It was then I thought I should make good on my promise to Haley. With less than forty-eight hours until Mom and Dad dropped me off at Aunt Ky's, and be gone for a full week, I had the perfect chance to do away with the snoopy dog and afford it no means of retaliation by my absence. It was a plan borne of opportunity rather than prudence, but it was what I had.
I waited until I knew Mom and Dad were watching TV, walking first into the bathroom, flushing the toilet and pretending to wash my hands. I then walked quickly to my parent's bedroom door while the toilet water was still running, hoping it would mask the creaks and groans from the floor. I slipped quietly inside and headed for the dresser, mindful of my feet. From the edge of the bed I could see the top of the dresser where Dad put his wallet and car keys.
But no snoopy dog.
IT KNOWS was all I could think. But really, why wouldn't it? It was at least one step ahead of me from the get go and all I'd managed to do was fall into every trap it set for me. My mind reeled, and I backed into Mom's bureau, causing all of her bottles of perfume and nail polish and makeup to clink against one another. Something fell on the floor with a CLACK.
I turned to see what it was and found the snoopy dog sitting on the edge of the bureau, smiling at me. My bladder pinched and a broke out in a sweat. Then I took a step forward and, closing my eyes, I raised my hand to take it.
I felt like a dumbass. I suppose in my half-baked way at going about securing the snoopy dog, I was.

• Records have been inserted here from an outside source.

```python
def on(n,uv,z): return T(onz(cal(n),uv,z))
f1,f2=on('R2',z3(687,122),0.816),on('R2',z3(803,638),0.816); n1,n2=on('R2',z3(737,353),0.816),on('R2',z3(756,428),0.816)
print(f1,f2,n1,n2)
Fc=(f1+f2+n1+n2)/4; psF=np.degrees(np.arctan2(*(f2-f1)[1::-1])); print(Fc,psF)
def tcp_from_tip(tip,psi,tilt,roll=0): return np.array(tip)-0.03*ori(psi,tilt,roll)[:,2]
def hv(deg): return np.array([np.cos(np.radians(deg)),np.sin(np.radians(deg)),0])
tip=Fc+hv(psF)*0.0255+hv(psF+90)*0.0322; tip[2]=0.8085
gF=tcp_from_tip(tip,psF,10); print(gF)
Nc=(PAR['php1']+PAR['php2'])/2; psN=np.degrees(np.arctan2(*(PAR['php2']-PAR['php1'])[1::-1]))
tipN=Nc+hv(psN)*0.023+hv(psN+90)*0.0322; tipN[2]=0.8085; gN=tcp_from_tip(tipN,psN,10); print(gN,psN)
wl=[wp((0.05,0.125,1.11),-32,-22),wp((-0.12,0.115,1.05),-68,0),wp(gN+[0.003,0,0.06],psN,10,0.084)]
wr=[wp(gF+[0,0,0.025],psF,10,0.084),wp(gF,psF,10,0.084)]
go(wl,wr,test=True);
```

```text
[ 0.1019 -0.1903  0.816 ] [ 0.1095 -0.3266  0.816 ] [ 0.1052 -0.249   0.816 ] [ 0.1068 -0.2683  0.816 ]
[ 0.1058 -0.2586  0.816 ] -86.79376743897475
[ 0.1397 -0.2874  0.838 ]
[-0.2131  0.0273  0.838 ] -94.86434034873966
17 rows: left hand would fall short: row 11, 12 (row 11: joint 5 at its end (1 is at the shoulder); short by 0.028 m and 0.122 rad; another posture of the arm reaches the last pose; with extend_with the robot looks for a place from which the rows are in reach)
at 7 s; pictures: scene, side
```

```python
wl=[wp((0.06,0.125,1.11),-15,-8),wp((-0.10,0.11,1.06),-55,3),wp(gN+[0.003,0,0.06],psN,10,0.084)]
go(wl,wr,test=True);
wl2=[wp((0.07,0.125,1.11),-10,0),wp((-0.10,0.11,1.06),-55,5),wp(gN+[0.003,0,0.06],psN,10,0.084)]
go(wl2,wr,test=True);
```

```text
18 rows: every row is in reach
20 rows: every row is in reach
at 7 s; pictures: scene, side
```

Mom was less than pleased to find me in her bedroom, especially with all the trouble I'd been causing earlier in the week. Convinced I was still lying about Haley, her patience was already thin and she sent me to my room, slamming my door shut. At least she didn’t hit me.
I spent the rest of the weekend staying out of everyone’s way. Mom and Dad packed their things, argued a lot, but before I knew it, it was Sunday. We loaded up the car; Mom and Dad’s suitcases and overnight bags went in the trunk while my stuff went in the back seat with me. I was hoping we’d stop for burgers before they left me with Aunt Ky, but no such luck. The car pulled into her gravel driveway, the Olds parked off to the side, and I watched as five toy poodles popped their heads in the front bay window, one by one, in quick succession. Aunt Ky loved her dogs, likely more than people, and treated them as such. Mom told me on more than one occasion I was spoiled rotten, but compared to Ky’s poodles, I was an amateur.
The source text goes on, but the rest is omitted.